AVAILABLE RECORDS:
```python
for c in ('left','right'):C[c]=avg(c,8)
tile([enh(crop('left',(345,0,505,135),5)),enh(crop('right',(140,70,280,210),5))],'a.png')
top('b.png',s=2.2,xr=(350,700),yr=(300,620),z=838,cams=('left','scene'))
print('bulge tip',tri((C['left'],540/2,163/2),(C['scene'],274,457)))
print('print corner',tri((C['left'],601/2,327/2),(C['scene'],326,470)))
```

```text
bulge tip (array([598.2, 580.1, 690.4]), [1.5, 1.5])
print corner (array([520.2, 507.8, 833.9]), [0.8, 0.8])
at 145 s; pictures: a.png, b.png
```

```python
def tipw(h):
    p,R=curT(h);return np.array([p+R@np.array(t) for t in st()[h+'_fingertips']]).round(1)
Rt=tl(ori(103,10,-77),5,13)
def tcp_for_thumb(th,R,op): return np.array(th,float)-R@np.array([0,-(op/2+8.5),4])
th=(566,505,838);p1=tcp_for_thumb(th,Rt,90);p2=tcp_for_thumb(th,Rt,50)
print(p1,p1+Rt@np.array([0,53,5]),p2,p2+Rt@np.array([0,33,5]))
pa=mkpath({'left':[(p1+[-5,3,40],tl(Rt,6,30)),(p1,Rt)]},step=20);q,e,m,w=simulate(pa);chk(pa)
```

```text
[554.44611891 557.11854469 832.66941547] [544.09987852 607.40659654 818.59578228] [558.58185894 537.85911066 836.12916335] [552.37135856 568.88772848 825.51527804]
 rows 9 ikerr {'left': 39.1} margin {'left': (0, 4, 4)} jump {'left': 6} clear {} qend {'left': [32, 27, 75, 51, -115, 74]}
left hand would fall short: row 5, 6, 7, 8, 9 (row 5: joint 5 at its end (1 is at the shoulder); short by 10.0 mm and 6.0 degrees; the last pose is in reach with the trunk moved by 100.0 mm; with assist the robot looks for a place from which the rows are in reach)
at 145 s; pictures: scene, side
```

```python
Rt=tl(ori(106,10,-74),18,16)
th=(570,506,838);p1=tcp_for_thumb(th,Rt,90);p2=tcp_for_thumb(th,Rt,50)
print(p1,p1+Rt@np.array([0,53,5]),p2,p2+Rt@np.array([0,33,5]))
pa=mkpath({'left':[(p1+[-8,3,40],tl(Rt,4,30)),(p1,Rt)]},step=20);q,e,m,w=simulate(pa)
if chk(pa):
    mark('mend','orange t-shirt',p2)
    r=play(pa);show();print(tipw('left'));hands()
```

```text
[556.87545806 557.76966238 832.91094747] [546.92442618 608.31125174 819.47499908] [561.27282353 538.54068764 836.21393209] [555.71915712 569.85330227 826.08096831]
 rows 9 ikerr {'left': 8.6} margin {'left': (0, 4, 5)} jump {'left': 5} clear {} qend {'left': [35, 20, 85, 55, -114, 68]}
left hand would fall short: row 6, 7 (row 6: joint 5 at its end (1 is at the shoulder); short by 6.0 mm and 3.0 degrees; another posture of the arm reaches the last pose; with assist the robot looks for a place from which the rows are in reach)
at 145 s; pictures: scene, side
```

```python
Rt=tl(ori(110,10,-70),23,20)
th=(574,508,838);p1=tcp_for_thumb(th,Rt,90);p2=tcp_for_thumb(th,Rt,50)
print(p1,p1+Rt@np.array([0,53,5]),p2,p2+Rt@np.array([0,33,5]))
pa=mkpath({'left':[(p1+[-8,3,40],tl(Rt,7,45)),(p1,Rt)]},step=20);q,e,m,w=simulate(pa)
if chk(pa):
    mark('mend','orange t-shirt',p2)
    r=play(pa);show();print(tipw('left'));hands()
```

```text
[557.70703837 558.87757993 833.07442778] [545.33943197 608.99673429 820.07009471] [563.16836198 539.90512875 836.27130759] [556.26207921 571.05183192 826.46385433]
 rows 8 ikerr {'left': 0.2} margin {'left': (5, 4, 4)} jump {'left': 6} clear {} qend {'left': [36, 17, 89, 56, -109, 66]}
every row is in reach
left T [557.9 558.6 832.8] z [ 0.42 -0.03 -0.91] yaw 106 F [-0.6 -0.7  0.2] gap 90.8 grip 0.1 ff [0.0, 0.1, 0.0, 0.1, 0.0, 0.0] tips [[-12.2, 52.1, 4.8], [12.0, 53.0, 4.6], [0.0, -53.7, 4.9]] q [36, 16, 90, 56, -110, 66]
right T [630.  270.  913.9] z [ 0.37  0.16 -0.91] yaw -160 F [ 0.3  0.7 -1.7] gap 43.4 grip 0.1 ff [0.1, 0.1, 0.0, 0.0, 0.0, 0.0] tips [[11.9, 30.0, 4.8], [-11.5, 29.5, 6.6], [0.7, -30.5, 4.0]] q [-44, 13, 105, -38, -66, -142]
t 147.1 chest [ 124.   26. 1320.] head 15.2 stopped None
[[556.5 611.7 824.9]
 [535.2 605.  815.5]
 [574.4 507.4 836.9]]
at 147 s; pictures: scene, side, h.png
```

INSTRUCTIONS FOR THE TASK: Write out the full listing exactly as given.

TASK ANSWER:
```python
for c in ('left','right'):C[c]=avg(c,8)
tile([enh(crop('left',(345,0,505,135),5)),enh(crop('right',(140,70,280,210),5))],'a.png')
top('b.png',s=2.2,xr=(350,700),yr=(300,620),z=838,cams=('left','scene'))
print('bulge tip',tri((C['left'],540/2,163/2),(C['scene'],274,457)))
print('print corner',tri((C['left'],601/2,327/2),(C['scene'],326,470)))
```

```text
bulge tip (array([598.2, 580.1, 690.4]), [1.5, 1.5])
print corner (array([520.2, 507.8, 833.9]), [0.8, 0.8])
at 145 s; pictures: a.png, b.png
```

```python
def tipw(h):
    p,R=curT(h);return np.array([p+R@np.array(t) for t in st()[h+'_fingertips']]).round(1)
Rt=tl(ori(103,10,-77),5,13)
def tcp_for_thumb(th,R,op): return np.array(th,float)-R@np.array([0,-(op/2+8.5),4])
th=(566,505,838);p1=tcp_for_thumb(th,Rt,90);p2=tcp_for_thumb(th,Rt,50)
print(p1,p1+Rt@np.array([0,53,5]),p2,p2+Rt@np.array([0,33,5]))
pa=mkpath({'left':[(p1+[-5,3,40],tl(Rt,6,30)),(p1,Rt)]},step=20);q,e,m,w=simulate(pa);chk(pa)
```

```text
[554.44611891 557.11854469 832.66941547] [544.09987852 607.40659654 818.59578228] [558.58185894 537.85911066 836.12916335] [552.37135856 568.88772848 825.51527804]
 rows 9 ikerr {'left': 39.1} margin {'left': (0, 4, 4)} jump {'left': 6} clear {} qend {'left': [32, 27, 75, 51, -115, 74]}
left hand would fall short: row 5, 6, 7, 8, 9 (row 5: joint 5 at its end (1 is at the shoulder); short by 10.0 mm and 6.0 degrees; the last pose is in reach with the trunk moved by 100.0 mm; with assist the robot looks for a place from which the rows are in reach)
at 145 s; pictures: scene, side
```

```python
Rt=tl(ori(106,10,-74),18,16)
th=(570,506,838);p1=tcp_for_thumb(th,Rt,90);p2=tcp_for_thumb(th,Rt,50)
print(p1,p1+Rt@np.array([0,53,5]),p2,p2+Rt@np.array([0,33,5]))
pa=mkpath({'left':[(p1+[-8,3,40],tl(Rt,4,30)),(p1,Rt)]},step=20);q,e,m,w=simulate(pa)
if chk(pa):
    mark('mend','orange t-shirt',p2)
    r=play(pa);show();print(tipw('left'));hands()
```

```text
[556.87545806 557.76966238 832.91094747] [546.92442618 608.31125174 819.47499908] [561.27282353 538.54068764 836.21393209] [555.71915712 569.85330227 826.08096831]
 rows 9 ikerr {'left': 8.6} margin {'left': (0, 4, 5)} jump {'left': 5} clear {} qend {'left': [35, 20, 85, 55, -114, 68]}
left hand would fall short: row 6, 7 (row 6: joint 5 at its end (1 is at the shoulder); short by 6.0 mm and 3.0 degrees; another posture of the arm reaches the last pose; with assist the robot looks for a place from which the rows are in reach)
at 145 s; pictures: scene, side
```

```python
Rt=tl(ori(110,10,-70),23,20)
th=(574,508,838);p1=tcp_for_thumb(th,Rt,90);p2=tcp_for_thumb(th,Rt,50)
print(p1,p1+Rt@np.array([0,53,5]),p2,p2+Rt@np.array([0,33,5]))
pa=mkpath({'left':[(p1+[-8,3,40],tl(Rt,7,45)),(p1,Rt)]},step=20);q,e,m,w=simulate(pa)
if chk(pa):
    mark('mend','orange t-shirt',p2)
    r=play(pa);show();print(tipw('left'));hands()
```

```text
[557.70703837 558.87757993 833.07442778] [545.33943197 608.99673429 820.07009471] [563.16836198 539.90512875 836.27130759] [556.26207921 571.05183192 826.46385433]
 rows 8 ikerr {'left': 0.2} margin {'left': (5, 4, 4)} jump {'left': 6} clear {} qend {'left': [36, 17, 89, 56, -109, 66]}
every row is in reach
left T [557.9 558.6 832.8] z [ 0.42 -0.03 -0.91] yaw 106 F [-0.6 -0.7  0.2] gap 90.8 grip 0.1 ff [0.0, 0.1, 0.0, 0.1, 0.0, 0.0] tips [[-12.2, 52.1, 4.8], [12.0, 53.0, 4.6], [0.0, -53.7, 4.9]] q [36, 16, 90, 56, -110, 66]
right T [630.  270.  913.9] z [ 0.37  0.16 -0.91] yaw -160 F [ 0.3  0.7 -1.7] gap 43.4 grip 0.1 ff [0.1, 0.1, 0.0, 0.0, 0.0, 0.0] tips [[11.9, 30.0, 4.8], [-11.5, 29.5, 6.6], [0.7, -30.5, 4.0]] q [-44, 13, 105, -38, -66, -142]
t 147.1 chest [ 124.   26. 1320.] head 15.2 stopped None
[[556.5 611.7 824.9]
 [535.2 605.  815.5]
 [574.4 507.4 836.9]]
at 147 s; pictures: scene, side, h.png
```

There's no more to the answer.